The Frankenstein Chronicles è una serie tv del 2015, ideata da Benjamin Ross e Barry Langford

“Fu presto portato via dalle onde e si perse lontano, nelle tenebre”. Una giovanissima Mary Shelley chiuse con questa suggestione Frankenstein o il Prometeo Moderno, il suo romanzo più celebre. Come lo scienziato Victor Frankenstein instillò la vita in un cadavere, così il romanzo partorì in due secoli di vita uno smisurato rosario di adattamenti più o meno fedeli, di variazioni più o meno fantasiose, di citazioni più o meno ossequiose. The Frankenstein Chronicles si pone in questo onorevole elenco in una posizione molto personale, che a uno sguardo superficiale potrebbe ricordare la medesima operazione fatta con la serie Penny Dreadful, ossia costruire un dramma originale con personaggi estrapolati dalla letteratura, farli interagire e vedere l’effetto che fa. La miniserie britannica lavora in realtà su un altro livello di manipolazione di realtà storica e finzionale, con un classico what if: e se la storia narrata nel romanzo della Shelley fosse in qualche modo ispirata a un’esperienza da lei realmente vissuta?

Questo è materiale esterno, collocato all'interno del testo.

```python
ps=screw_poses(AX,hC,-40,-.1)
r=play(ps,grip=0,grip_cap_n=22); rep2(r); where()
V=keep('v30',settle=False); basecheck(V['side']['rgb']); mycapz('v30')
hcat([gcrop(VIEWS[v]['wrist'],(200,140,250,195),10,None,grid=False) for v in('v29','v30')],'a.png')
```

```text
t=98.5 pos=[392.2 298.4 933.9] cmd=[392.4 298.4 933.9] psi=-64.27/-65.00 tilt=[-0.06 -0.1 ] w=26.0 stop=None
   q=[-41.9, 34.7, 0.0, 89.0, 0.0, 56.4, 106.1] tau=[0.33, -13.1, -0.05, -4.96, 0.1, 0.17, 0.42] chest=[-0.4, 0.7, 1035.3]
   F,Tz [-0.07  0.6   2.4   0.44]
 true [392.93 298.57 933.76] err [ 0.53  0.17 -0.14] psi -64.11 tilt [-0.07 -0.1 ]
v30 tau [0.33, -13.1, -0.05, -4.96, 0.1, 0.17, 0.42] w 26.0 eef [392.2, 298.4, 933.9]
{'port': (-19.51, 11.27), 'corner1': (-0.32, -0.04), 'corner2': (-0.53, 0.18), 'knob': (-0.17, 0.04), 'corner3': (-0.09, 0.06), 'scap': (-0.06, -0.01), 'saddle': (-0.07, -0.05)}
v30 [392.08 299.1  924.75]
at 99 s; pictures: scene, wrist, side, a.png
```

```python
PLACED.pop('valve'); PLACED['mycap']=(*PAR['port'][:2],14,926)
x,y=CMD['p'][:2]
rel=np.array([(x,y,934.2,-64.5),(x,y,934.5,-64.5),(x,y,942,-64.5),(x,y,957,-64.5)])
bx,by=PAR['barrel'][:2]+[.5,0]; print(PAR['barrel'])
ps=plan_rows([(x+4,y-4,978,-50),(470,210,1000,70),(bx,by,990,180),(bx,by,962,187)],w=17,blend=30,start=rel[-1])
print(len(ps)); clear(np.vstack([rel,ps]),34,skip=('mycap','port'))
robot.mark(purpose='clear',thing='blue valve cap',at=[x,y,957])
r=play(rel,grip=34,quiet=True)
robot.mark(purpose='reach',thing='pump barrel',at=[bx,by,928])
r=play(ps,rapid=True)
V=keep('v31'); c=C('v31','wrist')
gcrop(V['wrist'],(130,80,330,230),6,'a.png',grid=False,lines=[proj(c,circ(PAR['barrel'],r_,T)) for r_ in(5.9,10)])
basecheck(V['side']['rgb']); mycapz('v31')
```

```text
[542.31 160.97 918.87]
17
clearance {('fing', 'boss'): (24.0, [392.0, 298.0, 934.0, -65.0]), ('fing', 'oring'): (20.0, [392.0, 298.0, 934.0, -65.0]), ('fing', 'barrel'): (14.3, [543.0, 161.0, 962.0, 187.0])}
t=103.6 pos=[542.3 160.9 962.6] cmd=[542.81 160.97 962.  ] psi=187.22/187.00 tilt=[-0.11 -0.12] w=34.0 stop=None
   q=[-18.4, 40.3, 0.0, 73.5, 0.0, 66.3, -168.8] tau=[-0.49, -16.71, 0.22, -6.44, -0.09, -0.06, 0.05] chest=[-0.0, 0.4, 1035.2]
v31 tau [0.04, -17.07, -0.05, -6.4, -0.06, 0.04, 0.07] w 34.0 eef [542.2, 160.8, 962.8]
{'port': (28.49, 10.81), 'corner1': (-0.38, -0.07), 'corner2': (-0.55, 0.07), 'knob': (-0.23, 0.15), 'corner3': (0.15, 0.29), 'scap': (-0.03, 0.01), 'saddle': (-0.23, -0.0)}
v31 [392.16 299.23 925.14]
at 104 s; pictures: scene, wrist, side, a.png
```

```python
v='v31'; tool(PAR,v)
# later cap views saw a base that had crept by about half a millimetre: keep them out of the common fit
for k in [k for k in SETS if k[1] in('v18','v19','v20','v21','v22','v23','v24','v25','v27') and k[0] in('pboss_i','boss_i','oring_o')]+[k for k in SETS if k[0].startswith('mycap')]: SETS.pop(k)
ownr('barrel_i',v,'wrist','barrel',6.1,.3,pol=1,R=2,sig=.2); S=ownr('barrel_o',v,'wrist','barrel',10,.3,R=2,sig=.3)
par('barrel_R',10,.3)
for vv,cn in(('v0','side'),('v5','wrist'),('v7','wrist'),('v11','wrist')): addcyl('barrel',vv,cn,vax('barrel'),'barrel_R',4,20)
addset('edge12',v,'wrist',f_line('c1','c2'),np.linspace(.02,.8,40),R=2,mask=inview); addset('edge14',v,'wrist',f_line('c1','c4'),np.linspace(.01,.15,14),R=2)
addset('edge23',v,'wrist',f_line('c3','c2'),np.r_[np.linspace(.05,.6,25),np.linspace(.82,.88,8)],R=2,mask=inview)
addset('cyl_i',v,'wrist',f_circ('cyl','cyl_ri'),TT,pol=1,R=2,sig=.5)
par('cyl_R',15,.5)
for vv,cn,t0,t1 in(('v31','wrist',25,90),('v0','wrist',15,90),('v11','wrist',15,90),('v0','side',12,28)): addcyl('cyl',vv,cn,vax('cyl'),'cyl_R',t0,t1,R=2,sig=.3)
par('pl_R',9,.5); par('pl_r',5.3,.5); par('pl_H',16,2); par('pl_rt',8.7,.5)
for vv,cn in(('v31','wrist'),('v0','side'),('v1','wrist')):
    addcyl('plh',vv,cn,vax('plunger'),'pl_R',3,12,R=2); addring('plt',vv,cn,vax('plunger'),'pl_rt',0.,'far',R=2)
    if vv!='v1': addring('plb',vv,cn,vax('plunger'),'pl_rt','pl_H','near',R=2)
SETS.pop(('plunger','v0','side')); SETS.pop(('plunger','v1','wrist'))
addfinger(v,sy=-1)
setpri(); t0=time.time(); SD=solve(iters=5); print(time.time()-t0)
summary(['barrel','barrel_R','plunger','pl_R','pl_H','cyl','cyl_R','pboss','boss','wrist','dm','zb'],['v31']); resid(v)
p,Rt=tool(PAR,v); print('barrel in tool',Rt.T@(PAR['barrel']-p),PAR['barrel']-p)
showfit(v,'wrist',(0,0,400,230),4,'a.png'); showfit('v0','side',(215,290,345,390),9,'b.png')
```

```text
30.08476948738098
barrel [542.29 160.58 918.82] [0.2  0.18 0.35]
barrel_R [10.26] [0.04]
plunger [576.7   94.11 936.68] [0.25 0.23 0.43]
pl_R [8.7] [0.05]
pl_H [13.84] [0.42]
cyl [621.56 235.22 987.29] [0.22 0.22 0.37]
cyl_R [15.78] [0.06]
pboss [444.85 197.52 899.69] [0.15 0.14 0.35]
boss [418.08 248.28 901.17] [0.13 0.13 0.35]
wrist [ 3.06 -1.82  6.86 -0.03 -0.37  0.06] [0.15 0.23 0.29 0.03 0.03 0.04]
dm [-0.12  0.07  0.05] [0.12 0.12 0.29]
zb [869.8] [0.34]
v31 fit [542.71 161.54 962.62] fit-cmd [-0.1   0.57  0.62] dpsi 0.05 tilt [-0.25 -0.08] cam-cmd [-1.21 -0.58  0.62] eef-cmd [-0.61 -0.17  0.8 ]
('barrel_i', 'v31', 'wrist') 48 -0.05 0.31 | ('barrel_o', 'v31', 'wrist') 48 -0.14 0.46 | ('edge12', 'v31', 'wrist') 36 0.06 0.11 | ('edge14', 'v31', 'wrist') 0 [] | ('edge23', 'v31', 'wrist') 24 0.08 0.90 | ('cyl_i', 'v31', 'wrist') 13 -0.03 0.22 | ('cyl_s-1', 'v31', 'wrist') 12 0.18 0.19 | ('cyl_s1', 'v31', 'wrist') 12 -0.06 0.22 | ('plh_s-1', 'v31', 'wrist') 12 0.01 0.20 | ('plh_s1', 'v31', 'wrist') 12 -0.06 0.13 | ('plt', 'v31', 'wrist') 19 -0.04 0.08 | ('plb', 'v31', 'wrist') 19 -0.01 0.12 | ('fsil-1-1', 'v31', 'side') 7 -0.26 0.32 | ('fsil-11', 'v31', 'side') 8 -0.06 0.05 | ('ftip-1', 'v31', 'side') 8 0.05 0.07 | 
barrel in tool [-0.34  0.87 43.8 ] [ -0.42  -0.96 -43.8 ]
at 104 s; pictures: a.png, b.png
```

The Frankenstein Chronicles è in tutto e per tutto un giallo in costume, ambientato nella decadente Londra pre-vittoriana. Come ogni buon giallo, l’indagine dell’investigatore John Marlott (un sempre valido Sean Bean) parte dal rinvenimento del cadavere di una bambina portato dalle onde sulle rive del Tamigi. Il corpo, però, presenta una caratteristica inquietante: è il frutto dell’assemblamento chirurgico di otto bambini. La crudeltà del rinvenimento provoca reazioni politiche, poiché si sta discutendo l’approvazione di una riforma della sanità che permetta ai medici ufficiali di accedere ai cadaveri dei poveri i cui parenti non abbiano richiesto la salma: il caso potrebbe suscitare una reazione incontrollata dell’opinione pubblica che già non vede di buon occhio l’operato dei chirurghi. L’indagine di Marlott lo porta a conoscere Mary Shelley, la scrittrice di un romanzo che sembra nascondere il movente dietro l’orrendo delitto, ma soprattutto lo conduce nella classica discesa agli inferi, scandita dai versi del romanzo di Shelley, tra cacciatori di cadaveri, freaks e papponi di bambine, che lo porterà a imbattersi negli angoli più cupi e crudeli dell’ingegno umano, in una Londra sporca, dove le malattie sono sempre dietro l’angolo e la medicina non è ritratta come una soluzione salvifica, bensì come una perversione.

I temi portanti di The Frankenstein Chronicles sono, tutto sommato, quelli del romanzo: l’impotenza dell’uomo di fronte alla morte, i suoi strenui tentativi di raggiungere l’immortalità, la paura del progresso scientifico inarrestabile. Che sia l’arte blasfema di William Blake o di Mary Shelley piuttosto che la medicina, deviata dallo spiraglio, anelante la resurrezione e l’immortalità, della scoperta del galvanismo, l’uomo prova con i suoi strumenti a giocare il ruolo di Dio e se dietro i moventi degli scienziati c’è sempre l’anelito verso la scoperta più grande, persino Marlott, uomo toccato dalla morte sotto la forma della sifilide, vorrebbe vincere la grande signora con la falce di luna per poter riavere i suoi cari affianco. Scritto come un film diviso in otto parti, interamente girate dall’autore Benjamin Ross, ha il grande merito di usare il genere senza aver paura di puntare su ritmi più meditativi, per approfondire i personaggi, serviti alla perfezione da un cast in sintonia con la storia, o di rivolgersi a toni più disturbanti, quasi horror, quando c’è bisogno di inquietare. Se l’intera stagione scorre tutto sommato in maniera lineare, il finale è un colpo d’ala notevole e spiazza a più riprese lo spettatore. Visti gli ultimi adattamenti cinematografici su Frankenstein, poco esaltanti, forse è meglio rivolgerci allo schermo televisivo per godere ancora della bellezza del sogno blasfemo della Shelley.